Big Sean and Chicharito — Victoria Hernandez
Big Sean and Chicharito are stars in their respective fields that won’t exactly be in GOAT conversations, but they hold it down for their hometowns and have crossed over into international and mainstream success that makes them influential in their own right.
Sean Don was grinding away in Detroit before he caught the attention of Kanye West, who signed him to G.O.O.D. Music in 2007. He had to continue working hard for a few years, growing and feeding his fanbase through his Finally Famous mixtape series, before his breakout single, “My Last,” was released in 2011. The song was EVERYWHERE and opened a whole new lane for Big Sean that allowed him to have collaborations like “As Long As You Love Me” with Justin Bieber, which reached the No. 6 position on the Hot 100 chart, tied for his highest placement ever.
In a similar fashion, Javier Hernandez was carrying his father’s legacy in Mexico when he was just a child joining Chivas Guadalajara. He made it onto the club’s first team in 2006 (a year before Big Sean signed his deal) and made his debut for the Mexico U20 team in 2007. Two years later, he was called up to the big leagues.
In 2010, Chicharito’s career skyrocketed, becoming the first Mexican player to sign with Manchester United before making a splash at the World Cup in the summer.
Big Sean’s debut album, Finally Famous, is parallel to Chicharito’s early career at Old Trafford. The Detroit rapper’s first statement on the house that Ye built included the aforementioned “My Last,” “Dance” with Nicki Minaj and the witty ditty “Marvin & Chardonnay.” Overseas, Chicharito shined in his first season as a Red Devil. He scored 20 goals, including 13 in Premier League play, while also winning the league title.

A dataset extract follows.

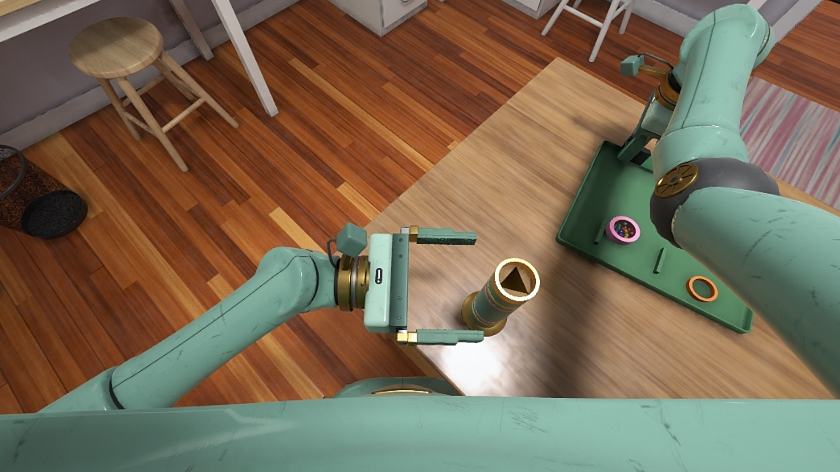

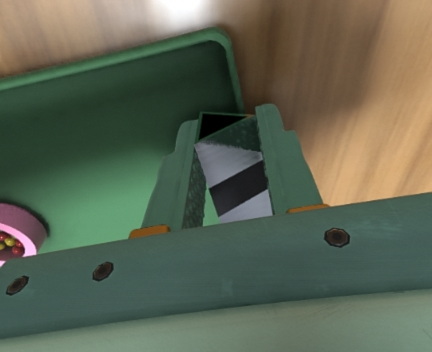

From there, both Big Sean and Chicharito remained relevant as they continued to hone their crafts. The wordsmith released his Detroit mixtape in 2012, arguably his best project despite it not being a commercial release. The striker hung around Old Trafford for a few more years, winning the Premier League title again in 2013.

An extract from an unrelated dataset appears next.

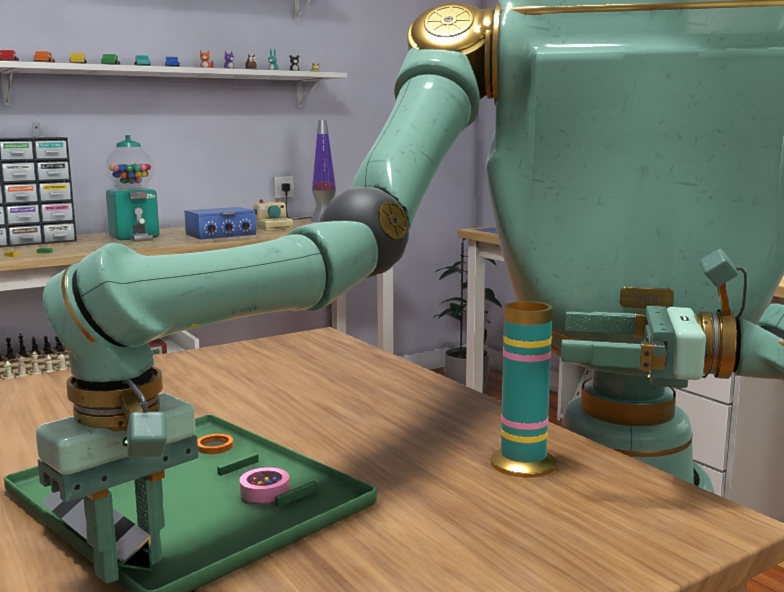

Despite their success — two platinum albums and 15 platinum singles for Big Sean and three World Cup appearances with a Mexican national team record of 52 goals across all play for Chicharito — both have been outshined by their contemporaries. Sean Don has played in Yeezy’s shadow and came up in the generation of Kendrick Lamar, J. Cole and Drake. Hernandez never quite had the personal prosperity that he did in his first year with Man U even as he bounced around Europe to close out the 2010s.
While Neymar, Ronaldo, and Messi became international megastars, Chicharito never quite became the Big Pea. Earlier this year (yes, it was this year even if it feels eons ago), he took his chances in MLS by signing with the LA Galaxy. His counterpart and close friend Carlos Vela has established himself as a fan favorite at rival LAFC, but Chicharito has been hampered by injury and other questions as to how he will compete in the United States.

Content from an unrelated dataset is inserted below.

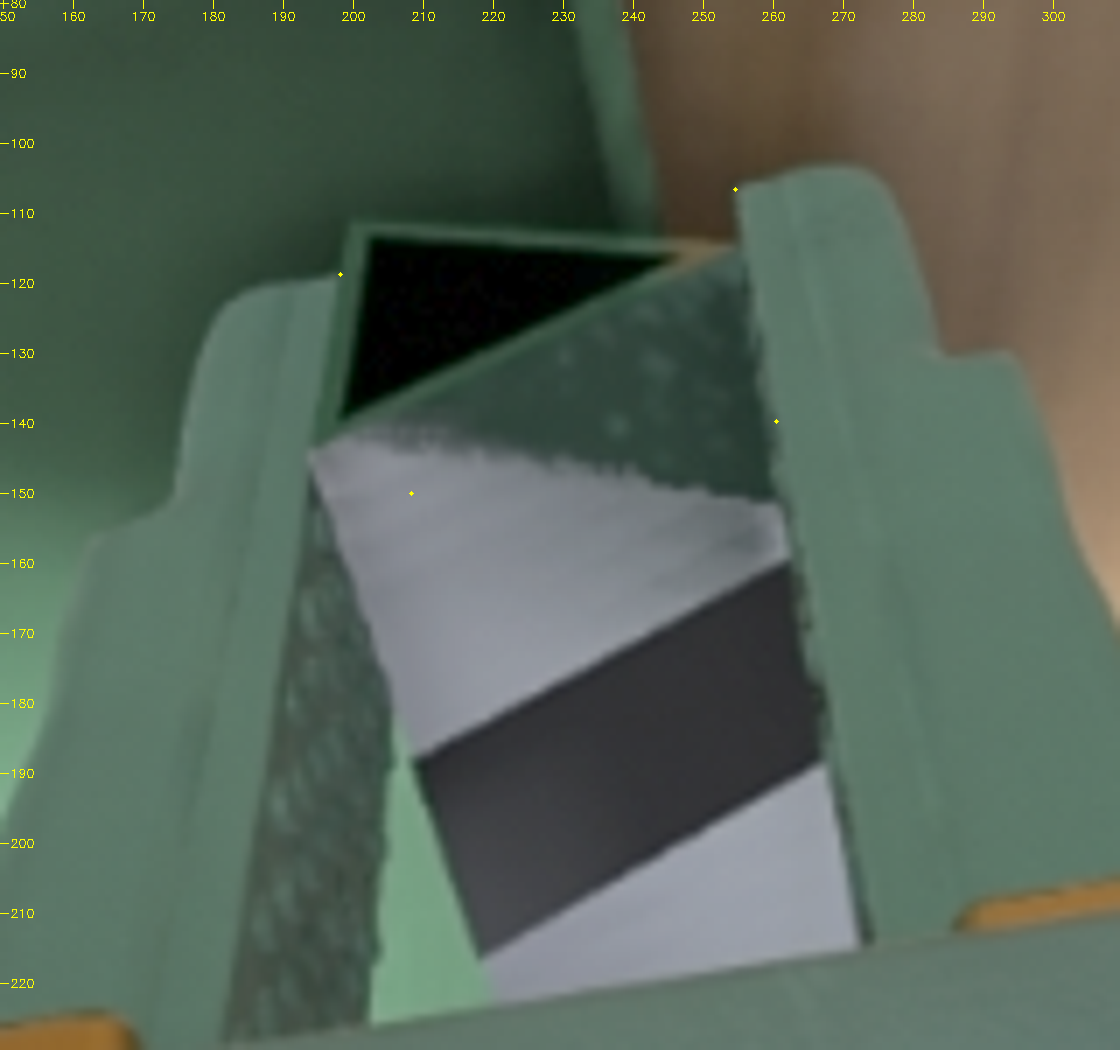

Big Sean and Chicharito have been genuinely fun to watch. They are both extremely talented and passionate and they’ve persevered through the ups and downs of their careers with a smile on their faces.
Counter: Carlos Vela — Ramsey Abushahla
Victoria has a lot of strong points as to why Big Sean and Chicharito are comparable, however a stronger match would be his countryman and crosstown rival, Carlos Vela.
Vela, like Chicharito and Big Sean, showed flashes of brilliance when he came onto the scene, but we never got the best of what Vela could’ve been. In a lot of respects, this is because he’s played it safe for most of his career.
Vela never really fit in at Arsenal despite being a highly-touted prospect, but he did find success later on with Real Sociedad alongside another young rising star in Antoine Griezmann. The two were a formidable pair of dangerous left-footers, albeit only playing together for two seasons before Griezmann departed for Atletico Madrid in 2014.
Vela, in comparison, would leave Sociedad in 2017 to come to MLS, and while he’s established himself as one of, if not the best players in the league, he definitely had more European football left in his tank before coming Stateside. Griezmann, although struggling to find his role with Barcelona, has gone on to become a top-10 forward in the world, while Vela took the “safer” route, becoming a big fish in a smaller pond closer to his home in Mexico.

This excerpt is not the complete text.